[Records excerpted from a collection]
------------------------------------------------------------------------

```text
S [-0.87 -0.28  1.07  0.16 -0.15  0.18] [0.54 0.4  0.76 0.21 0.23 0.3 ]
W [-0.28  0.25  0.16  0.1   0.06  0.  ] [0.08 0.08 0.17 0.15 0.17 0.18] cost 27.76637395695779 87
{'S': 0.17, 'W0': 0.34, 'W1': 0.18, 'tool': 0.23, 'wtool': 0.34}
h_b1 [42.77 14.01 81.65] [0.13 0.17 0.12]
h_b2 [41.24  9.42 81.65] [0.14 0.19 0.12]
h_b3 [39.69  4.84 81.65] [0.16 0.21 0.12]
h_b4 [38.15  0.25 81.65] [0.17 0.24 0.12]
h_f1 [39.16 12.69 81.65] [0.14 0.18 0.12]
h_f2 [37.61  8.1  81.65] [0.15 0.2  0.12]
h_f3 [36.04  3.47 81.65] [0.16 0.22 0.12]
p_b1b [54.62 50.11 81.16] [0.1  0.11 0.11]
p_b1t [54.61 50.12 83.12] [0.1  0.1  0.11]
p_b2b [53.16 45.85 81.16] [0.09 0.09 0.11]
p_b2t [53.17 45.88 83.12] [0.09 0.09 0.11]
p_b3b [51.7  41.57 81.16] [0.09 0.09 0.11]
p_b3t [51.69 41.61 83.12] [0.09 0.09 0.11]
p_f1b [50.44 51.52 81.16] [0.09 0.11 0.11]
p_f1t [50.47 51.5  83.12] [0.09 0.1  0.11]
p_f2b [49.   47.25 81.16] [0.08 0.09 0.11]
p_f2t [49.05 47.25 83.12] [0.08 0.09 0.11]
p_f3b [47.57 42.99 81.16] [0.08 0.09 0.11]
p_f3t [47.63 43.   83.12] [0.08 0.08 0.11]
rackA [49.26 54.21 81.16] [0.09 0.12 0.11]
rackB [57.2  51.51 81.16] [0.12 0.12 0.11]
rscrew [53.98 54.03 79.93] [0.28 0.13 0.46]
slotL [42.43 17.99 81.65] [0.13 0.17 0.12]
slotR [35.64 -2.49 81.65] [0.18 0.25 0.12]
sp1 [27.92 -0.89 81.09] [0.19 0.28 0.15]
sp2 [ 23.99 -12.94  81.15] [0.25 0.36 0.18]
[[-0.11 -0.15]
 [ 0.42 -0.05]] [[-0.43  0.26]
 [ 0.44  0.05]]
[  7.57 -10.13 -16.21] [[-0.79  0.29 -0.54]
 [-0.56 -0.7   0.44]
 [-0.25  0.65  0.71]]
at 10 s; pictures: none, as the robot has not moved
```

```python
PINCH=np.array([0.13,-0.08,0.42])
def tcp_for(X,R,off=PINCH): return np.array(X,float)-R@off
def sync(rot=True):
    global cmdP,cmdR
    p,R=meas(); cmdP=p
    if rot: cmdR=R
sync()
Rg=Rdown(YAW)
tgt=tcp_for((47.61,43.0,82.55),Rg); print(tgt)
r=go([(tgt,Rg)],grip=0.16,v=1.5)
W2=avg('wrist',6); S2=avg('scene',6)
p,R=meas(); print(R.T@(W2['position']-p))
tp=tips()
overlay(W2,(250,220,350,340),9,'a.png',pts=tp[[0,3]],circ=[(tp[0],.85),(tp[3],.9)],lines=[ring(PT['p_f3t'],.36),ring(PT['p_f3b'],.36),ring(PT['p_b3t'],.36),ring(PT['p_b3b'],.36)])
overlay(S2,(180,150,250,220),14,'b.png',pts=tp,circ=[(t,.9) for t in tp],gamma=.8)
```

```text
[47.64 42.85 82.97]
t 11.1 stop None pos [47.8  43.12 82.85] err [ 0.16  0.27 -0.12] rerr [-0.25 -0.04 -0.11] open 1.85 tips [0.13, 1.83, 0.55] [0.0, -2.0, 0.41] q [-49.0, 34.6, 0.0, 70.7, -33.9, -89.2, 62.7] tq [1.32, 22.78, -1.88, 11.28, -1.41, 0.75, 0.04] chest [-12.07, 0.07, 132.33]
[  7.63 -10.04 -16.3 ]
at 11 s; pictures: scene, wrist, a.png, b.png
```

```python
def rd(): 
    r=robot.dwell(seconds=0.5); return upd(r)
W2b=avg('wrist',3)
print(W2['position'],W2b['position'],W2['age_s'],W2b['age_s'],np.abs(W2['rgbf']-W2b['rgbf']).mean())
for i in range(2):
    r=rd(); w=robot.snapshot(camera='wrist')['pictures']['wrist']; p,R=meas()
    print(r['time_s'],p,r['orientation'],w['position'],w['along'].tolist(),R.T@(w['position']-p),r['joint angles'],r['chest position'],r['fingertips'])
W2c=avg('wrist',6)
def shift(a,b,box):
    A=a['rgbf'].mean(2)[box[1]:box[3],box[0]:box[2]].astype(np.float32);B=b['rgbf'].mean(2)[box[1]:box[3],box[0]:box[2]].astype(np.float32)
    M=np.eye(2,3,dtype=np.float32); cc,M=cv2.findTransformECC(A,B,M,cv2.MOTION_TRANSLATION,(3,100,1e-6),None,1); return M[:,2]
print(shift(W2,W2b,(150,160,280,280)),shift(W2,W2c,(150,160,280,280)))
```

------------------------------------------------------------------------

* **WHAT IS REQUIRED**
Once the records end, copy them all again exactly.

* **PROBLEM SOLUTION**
```text
S [-0.87 -0.28  1.07  0.16 -0.15  0.18] [0.54 0.4  0.76 0.21 0.23 0.3 ]
W [-0.28  0.25  0.16  0.1   0.06  0.  ] [0.08 0.08 0.17 0.15 0.17 0.18] cost 27.76637395695779 87
{'S': 0.17, 'W0': 0.34, 'W1': 0.18, 'tool': 0.23, 'wtool': 0.34}
h_b1 [42.77 14.01 81.65] [0.13 0.17 0.12]
h_b2 [41.24  9.42 81.65] [0.14 0.19 0.12]
h_b3 [39.69  4.84 81.65] [0.16 0.21 0.12]
h_b4 [38.15  0.25 81.65] [0.17 0.24 0.12]
h_f1 [39.16 12.69 81.65] [0.14 0.18 0.12]
h_f2 [37.61  8.1  81.65] [0.15 0.2  0.12]
h_f3 [36.04  3.47 81.65] [0.16 0.22 0.12]
p_b1b [54.62 50.11 81.16] [0.1  0.11 0.11]
p_b1t [54.61 50.12 83.12] [0.1  0.1  0.11]
p_b2b [53.16 45.85 81.16] [0.09 0.09 0.11]
p_b2t [53.17 45.88 83.12] [0.09 0.09 0.11]
p_b3b [51.7  41.57 81.16] [0.09 0.09 0.11]
p_b3t [51.69 41.61 83.12] [0.09 0.09 0.11]
p_f1b [50.44 51.52 81.16] [0.09 0.11 0.11]
p_f1t [50.47 51.5  83.12] [0.09 0.1  0.11]
p_f2b [49.   47.25 81.16] [0.08 0.09 0.11]
p_f2t [49.05 47.25 83.12] [0.08 0.09 0.11]
p_f3b [47.57 42.99 81.16] [0.08 0.09 0.11]
p_f3t [47.63 43.   83.12] [0.08 0.08 0.11]
rackA [49.26 54.21 81.16] [0.09 0.12 0.11]
rackB [57.2  51.51 81.16] [0.12 0.12 0.11]
rscrew [53.98 54.03 79.93] [0.28 0.13 0.46]
slotL [42.43 17.99 81.65] [0.13 0.17 0.12]
slotR [35.64 -2.49 81.65] [0.18 0.25 0.12]
sp1 [27.92 -0.89 81.09] [0.19 0.28 0.15]
sp2 [ 23.99 -12.94  81.15] [0.25 0.36 0.18]
[[-0.11 -0.15]
 [ 0.42 -0.05]] [[-0.43  0.26]
 [ 0.44  0.05]]
[  7.57 -10.13 -16.21] [[-0.79  0.29 -0.54]
 [-0.56 -0.7   0.44]
 [-0.25  0.65  0.71]]
at 10 s; pictures: none, as the robot has not moved
```

```python
PINCH=np.array([0.13,-0.08,0.42])
def tcp_for(X,R,off=PINCH): return np.array(X,float)-R@off
def sync(rot=True):
    global cmdP,cmdR
    p,R=meas(); cmdP=p
    if rot: cmdR=R
sync()
Rg=Rdown(YAW)
tgt=tcp_for((47.61,43.0,82.55),Rg); print(tgt)
r=go([(tgt,Rg)],grip=0.16,v=1.5)
W2=avg('wrist',6); S2=avg('scene',6)
p,R=meas(); print(R.T@(W2['position']-p))
tp=tips()
overlay(W2,(250,220,350,340),9,'a.png',pts=tp[[0,3]],circ=[(tp[0],.85),(tp[3],.9)],lines=[ring(PT['p_f3t'],.36),ring(PT['p_f3b'],.36),ring(PT['p_b3t'],.36),ring(PT['p_b3b'],.36)])
overlay(S2,(180,150,250,220),14,'b.png',pts=tp,circ=[(t,.9) for t in tp],gamma=.8)
```

```text
[47.64 42.85 82.97]
t 11.1 stop None pos [47.8  43.12 82.85] err [ 0.16  0.27 -0.12] rerr [-0.25 -0.04 -0.11] open 1.85 tips [0.13, 1.83, 0.55] [0.0, -2.0, 0.41] q [-49.0, 34.6, 0.0, 70.7, -33.9, -89.2, 62.7] tq [1.32, 22.78, -1.88, 11.28, -1.41, 0.75, 0.04] chest [-12.07, 0.07, 132.33]
[  7.63 -10.04 -16.3 ]
at 11 s; pictures: scene, wrist, a.png, b.png
```

```python
def rd(): 
    r=robot.dwell(seconds=0.5); return upd(r)
W2b=avg('wrist',3)
print(W2['position'],W2b['position'],W2['age_s'],W2b['age_s'],np.abs(W2['rgbf']-W2b['rgbf']).mean())
for i in range(2):
    r=rd(); w=robot.snapshot(camera='wrist')['pictures']['wrist']; p,R=meas()
    print(r['time_s'],p,r['orientation'],w['position'],w['along'].tolist(),R.T@(w['position']-p),r['joint angles'],r['chest position'],r['fingertips'])
W2c=avg('wrist',6)
def shift(a,b,box):
    A=a['rgbf'].mean(2)[box[1]:box[3],box[0]:box[2]].astype(np.float32);B=b['rgbf'].mean(2)[box[1]:box[3],box[0]:box[2]].astype(np.float32)
    M=np.eye(2,3,dtype=np.float32); cc,M=cv2.findTransformECC(A,B,M,cv2.MOTION_TRANSLATION,(3,100,1e-6),None,1); return M[:,2]
print(shift(W2,W2b,(150,160,280,280)),shift(W2,W2c,(150,160,280,280)))
```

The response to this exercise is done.